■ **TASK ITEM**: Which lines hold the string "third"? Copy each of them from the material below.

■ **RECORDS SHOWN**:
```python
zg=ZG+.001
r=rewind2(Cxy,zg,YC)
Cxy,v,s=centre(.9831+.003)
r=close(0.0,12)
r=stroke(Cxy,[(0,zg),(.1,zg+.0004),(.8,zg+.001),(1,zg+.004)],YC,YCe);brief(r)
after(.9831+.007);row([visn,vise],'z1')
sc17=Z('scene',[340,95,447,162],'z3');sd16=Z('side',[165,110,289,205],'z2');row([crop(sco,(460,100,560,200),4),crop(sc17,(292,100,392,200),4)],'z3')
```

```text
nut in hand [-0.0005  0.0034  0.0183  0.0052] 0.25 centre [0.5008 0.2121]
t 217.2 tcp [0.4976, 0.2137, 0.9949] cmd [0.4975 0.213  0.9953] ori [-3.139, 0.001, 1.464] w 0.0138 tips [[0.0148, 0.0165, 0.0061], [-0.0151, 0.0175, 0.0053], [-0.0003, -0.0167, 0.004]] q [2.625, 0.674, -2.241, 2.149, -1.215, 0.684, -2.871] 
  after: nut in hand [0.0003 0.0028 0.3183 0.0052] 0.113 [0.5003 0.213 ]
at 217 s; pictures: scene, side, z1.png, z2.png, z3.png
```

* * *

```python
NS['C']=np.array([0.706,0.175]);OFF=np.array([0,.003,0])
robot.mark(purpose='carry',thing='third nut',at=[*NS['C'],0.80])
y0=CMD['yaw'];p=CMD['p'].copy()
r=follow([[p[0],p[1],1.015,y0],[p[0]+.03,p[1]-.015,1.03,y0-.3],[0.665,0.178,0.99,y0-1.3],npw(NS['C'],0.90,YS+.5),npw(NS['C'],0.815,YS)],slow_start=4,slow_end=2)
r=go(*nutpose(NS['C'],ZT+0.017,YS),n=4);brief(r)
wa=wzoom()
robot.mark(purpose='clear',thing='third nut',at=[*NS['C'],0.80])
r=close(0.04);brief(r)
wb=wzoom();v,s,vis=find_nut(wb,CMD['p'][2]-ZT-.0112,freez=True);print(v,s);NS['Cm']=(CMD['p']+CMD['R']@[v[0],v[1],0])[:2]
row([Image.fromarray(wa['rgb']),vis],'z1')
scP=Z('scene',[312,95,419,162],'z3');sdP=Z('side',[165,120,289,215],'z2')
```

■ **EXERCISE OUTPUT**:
robot.mark(purpose='carry',thing='third nut',at=[*NS['C'],0.80])
robot.mark(purpose='clear',thing='third nut',at=[*NS['C'],0.80])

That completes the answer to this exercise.